Quelles ont été vos premières impressions ?
Sur le quai, nous attendait l’orchestre de musique militaire de Berlin qui s’est mis à jouer à notre arrivée. Ce sentiment d’être attendu était à la fois très agréable, plein de chaleur mais aussi inquiétant. Où arrivions-nous pour être autant choyés ? Notre mission serait-elle si difficile ?
Pourriez-vous nous décrire le quotidien à la caserne ?
On se levait à 6h réveillés par le son du clairon. Après le petit déjeuner, il y avait les entraînements quotidiens, le footing, les exercices physiques, les maniements d’armes et manœuvres militaires. La discipline était très dure. La nuit, il y avait régulièrement des alertes, il fallait se lever et rester une ou deux heures alignés dans la cour. Nous ne savions jamais si c’était juste un exercice ou si nous allions partir.
Au bout de cinq mois, un ami musicien m’a proposé de faire partie de l’orchestre. Je jouais du saxophone ténor.
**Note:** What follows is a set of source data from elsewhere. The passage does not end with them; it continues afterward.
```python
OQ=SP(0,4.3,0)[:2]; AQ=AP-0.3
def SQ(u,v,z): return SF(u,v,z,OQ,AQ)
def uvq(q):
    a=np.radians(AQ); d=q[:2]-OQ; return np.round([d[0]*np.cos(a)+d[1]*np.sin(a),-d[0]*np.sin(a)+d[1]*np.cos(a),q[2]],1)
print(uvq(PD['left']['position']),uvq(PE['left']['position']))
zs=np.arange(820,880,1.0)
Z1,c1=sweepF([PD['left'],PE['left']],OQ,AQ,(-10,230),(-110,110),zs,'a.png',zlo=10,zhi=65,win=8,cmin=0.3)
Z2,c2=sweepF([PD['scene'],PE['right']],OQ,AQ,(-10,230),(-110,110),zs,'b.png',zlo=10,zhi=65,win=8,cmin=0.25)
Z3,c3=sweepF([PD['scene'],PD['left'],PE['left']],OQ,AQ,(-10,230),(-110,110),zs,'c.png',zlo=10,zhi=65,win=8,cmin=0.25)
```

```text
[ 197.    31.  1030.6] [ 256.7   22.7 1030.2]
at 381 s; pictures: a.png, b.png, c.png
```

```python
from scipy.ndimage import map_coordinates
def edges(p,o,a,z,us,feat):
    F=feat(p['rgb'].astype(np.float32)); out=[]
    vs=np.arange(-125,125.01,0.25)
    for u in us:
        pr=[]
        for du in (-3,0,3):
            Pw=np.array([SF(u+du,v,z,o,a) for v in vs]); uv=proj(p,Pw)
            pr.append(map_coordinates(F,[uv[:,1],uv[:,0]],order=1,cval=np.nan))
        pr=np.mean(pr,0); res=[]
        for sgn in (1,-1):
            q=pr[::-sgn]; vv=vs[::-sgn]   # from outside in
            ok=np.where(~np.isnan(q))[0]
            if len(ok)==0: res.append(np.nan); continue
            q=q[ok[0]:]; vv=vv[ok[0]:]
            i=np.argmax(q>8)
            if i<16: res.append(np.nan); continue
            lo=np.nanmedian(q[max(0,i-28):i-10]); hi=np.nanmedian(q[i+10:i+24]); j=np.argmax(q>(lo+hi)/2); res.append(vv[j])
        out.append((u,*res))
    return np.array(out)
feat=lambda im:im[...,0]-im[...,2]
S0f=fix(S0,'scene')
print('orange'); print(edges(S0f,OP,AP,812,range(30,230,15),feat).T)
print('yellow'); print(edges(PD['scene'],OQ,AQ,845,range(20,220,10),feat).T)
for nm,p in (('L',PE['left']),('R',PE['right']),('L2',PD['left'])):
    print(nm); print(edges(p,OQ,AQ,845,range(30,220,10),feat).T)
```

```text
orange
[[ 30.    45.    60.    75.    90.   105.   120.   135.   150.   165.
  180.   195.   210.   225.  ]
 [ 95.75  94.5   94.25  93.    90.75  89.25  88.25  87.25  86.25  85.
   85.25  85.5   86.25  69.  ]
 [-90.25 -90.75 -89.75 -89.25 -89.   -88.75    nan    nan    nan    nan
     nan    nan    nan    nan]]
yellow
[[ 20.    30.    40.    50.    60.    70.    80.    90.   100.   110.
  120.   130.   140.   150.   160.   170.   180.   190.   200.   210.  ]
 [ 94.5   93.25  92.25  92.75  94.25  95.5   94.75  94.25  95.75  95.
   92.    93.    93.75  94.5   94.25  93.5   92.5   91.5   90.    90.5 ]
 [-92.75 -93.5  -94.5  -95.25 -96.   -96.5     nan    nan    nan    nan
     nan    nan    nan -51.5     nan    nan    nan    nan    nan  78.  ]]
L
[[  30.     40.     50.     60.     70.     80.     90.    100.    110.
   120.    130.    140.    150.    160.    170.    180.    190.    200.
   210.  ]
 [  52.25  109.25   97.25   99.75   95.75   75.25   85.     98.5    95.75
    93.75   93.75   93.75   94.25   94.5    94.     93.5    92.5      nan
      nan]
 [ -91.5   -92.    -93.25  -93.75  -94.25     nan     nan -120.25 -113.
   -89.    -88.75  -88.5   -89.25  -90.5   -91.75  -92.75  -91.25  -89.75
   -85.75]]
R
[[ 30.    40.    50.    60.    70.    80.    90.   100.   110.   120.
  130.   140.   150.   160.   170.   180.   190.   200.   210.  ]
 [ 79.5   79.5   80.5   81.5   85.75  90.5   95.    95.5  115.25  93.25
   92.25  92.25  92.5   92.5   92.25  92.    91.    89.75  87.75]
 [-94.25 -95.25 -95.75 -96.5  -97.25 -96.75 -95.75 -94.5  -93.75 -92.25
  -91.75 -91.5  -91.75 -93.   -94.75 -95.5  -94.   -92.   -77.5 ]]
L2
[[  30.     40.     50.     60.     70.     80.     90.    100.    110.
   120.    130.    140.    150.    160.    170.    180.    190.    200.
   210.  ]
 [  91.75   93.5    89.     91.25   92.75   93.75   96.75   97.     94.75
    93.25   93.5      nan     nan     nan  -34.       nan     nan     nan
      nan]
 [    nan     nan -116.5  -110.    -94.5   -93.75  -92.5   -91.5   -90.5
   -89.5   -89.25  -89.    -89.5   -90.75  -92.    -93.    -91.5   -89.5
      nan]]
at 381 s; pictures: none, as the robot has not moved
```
Là, ma vie de soldat a changé, nos entraînements se concentraient sur la musique : le matin, nous nous exercions individuellement, parfois en groupes et l’après-midi, c’étaient les répétitions en orchestre. C’était beaucoup moins militaire.
Vous sortiez dans Berlin ?
Oui, le week-end. On a tout de suite été bien accueilli. Quand on allait au café, des Allemands nous proposaient souvent de payer notre consommation et en profitaient pour discuter avec nous. Le samedi après-midi, nous partions visiter la ville. Le centre-ville et le Kurfürstendamm étaient des lieux privilégiés. Nous allions aussi voir le Mur à la porte de Brandebourg, le château de Charlottenburg et le musée de Dahlem.
Aviez-vous des contacts réguliers avec des Allemands ?
Pour mon premier Noël, on nous a proposé d'aller partager le repas du midi au camp américain ou à la base anglaise. J’ai choisi d’aller chez les Américains. Je me souviens d’avoir accompagné mon repas d’un verre de lait ! Il n’y avait pas d’alcool même pour un jour de fête.
A la même période, on nous avait proposé de rencontrer des familles allemandes prêtes à nous accueillir. En effet, nous n’avions pas la possibilité de voir nos familles étant donné l’éloignement avec la France mais aussi la difficulté à traverser la zone de l’Allemagne de l’Est. C’était l’occasion offerte de partager une vie de famille. Je me suis inscrit.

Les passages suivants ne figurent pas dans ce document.